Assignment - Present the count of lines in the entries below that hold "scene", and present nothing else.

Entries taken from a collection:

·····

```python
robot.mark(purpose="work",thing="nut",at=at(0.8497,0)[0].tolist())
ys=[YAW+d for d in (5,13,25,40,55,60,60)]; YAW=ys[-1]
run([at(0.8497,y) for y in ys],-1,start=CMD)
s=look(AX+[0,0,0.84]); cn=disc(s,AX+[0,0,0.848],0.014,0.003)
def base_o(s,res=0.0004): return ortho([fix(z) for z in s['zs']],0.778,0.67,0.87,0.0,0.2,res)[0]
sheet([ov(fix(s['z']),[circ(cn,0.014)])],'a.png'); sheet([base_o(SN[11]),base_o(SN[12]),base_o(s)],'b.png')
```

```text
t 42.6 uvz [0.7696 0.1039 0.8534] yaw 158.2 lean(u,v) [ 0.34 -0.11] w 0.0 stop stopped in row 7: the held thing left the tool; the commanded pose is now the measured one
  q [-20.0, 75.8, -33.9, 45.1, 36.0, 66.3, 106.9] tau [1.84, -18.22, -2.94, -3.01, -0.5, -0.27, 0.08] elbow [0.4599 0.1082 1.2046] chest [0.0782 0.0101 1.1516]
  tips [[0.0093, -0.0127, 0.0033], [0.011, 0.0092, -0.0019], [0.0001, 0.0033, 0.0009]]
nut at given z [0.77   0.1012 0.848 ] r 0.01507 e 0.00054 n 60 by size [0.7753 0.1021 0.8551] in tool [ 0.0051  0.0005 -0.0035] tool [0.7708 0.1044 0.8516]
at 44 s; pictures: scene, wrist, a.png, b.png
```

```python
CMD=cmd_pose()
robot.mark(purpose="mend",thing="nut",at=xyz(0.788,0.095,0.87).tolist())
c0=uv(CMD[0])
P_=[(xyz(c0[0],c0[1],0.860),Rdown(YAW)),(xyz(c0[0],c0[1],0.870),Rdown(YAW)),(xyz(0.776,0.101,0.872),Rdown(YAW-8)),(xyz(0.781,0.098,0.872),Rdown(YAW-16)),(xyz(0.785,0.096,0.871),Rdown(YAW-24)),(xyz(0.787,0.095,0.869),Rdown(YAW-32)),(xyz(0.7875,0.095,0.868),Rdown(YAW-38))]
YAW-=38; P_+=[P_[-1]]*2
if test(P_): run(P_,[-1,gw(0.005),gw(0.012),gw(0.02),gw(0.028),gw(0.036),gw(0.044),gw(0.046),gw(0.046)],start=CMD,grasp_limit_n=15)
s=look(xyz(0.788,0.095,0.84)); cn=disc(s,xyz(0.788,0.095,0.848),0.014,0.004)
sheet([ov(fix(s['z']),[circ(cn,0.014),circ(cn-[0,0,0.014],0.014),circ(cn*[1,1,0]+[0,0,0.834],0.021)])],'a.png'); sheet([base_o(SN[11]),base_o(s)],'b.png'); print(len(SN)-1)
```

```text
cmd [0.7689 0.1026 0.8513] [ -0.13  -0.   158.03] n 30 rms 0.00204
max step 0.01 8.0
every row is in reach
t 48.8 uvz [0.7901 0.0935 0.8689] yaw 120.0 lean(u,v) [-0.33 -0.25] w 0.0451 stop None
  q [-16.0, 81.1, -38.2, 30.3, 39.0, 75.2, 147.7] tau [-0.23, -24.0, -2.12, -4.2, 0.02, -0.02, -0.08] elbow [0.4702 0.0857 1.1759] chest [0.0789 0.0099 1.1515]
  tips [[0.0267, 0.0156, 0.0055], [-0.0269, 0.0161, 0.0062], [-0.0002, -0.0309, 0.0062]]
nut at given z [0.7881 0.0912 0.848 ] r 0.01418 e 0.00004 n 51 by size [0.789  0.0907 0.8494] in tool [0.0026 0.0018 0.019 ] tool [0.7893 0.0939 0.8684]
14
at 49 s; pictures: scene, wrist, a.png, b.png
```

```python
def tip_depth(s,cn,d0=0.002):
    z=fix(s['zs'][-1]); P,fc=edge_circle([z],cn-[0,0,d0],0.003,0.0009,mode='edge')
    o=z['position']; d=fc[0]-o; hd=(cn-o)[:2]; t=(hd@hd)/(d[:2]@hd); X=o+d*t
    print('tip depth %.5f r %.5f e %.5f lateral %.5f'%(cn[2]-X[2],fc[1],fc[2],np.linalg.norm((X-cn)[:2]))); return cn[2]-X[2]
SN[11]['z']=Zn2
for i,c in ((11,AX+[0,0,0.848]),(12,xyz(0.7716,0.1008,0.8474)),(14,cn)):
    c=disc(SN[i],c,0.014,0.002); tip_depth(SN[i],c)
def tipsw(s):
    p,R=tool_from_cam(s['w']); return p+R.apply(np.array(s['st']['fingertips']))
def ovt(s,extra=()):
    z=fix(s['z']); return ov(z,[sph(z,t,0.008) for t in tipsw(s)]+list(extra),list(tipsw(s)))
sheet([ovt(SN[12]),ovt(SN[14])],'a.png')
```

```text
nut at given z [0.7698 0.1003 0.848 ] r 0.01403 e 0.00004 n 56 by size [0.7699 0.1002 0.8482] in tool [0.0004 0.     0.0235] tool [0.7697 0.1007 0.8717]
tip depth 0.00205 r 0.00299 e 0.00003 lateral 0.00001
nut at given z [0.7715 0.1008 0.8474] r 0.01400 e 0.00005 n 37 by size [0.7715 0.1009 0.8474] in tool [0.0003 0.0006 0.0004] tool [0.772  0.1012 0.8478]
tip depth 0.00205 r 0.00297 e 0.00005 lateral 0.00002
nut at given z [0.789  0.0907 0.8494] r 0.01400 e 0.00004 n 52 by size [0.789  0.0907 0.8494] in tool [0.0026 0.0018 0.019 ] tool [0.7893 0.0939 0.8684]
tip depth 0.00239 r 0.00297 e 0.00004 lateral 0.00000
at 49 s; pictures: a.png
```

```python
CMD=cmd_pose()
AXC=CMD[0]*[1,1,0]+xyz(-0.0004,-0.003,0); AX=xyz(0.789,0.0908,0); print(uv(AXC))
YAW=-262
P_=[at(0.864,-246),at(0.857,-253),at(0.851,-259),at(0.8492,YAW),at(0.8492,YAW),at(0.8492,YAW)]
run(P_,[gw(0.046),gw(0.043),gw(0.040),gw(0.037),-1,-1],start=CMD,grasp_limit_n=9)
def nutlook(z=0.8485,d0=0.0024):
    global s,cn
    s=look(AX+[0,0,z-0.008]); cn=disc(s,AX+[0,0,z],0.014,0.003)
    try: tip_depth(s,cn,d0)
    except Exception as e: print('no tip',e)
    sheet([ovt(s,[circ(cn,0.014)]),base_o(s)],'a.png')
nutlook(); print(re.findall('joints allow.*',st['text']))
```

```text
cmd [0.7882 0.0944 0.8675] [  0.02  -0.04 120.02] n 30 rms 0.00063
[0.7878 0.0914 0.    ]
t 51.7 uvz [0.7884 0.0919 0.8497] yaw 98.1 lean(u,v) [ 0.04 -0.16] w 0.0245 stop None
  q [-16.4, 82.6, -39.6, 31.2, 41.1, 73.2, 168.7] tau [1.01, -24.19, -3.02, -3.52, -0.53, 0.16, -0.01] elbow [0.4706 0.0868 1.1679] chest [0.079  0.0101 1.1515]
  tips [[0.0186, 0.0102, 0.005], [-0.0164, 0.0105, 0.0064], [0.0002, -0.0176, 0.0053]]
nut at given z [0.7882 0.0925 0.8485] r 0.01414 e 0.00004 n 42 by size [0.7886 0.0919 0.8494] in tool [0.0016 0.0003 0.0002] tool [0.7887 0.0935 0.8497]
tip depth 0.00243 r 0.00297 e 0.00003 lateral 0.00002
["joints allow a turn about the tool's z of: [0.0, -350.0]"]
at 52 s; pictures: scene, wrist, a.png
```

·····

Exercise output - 3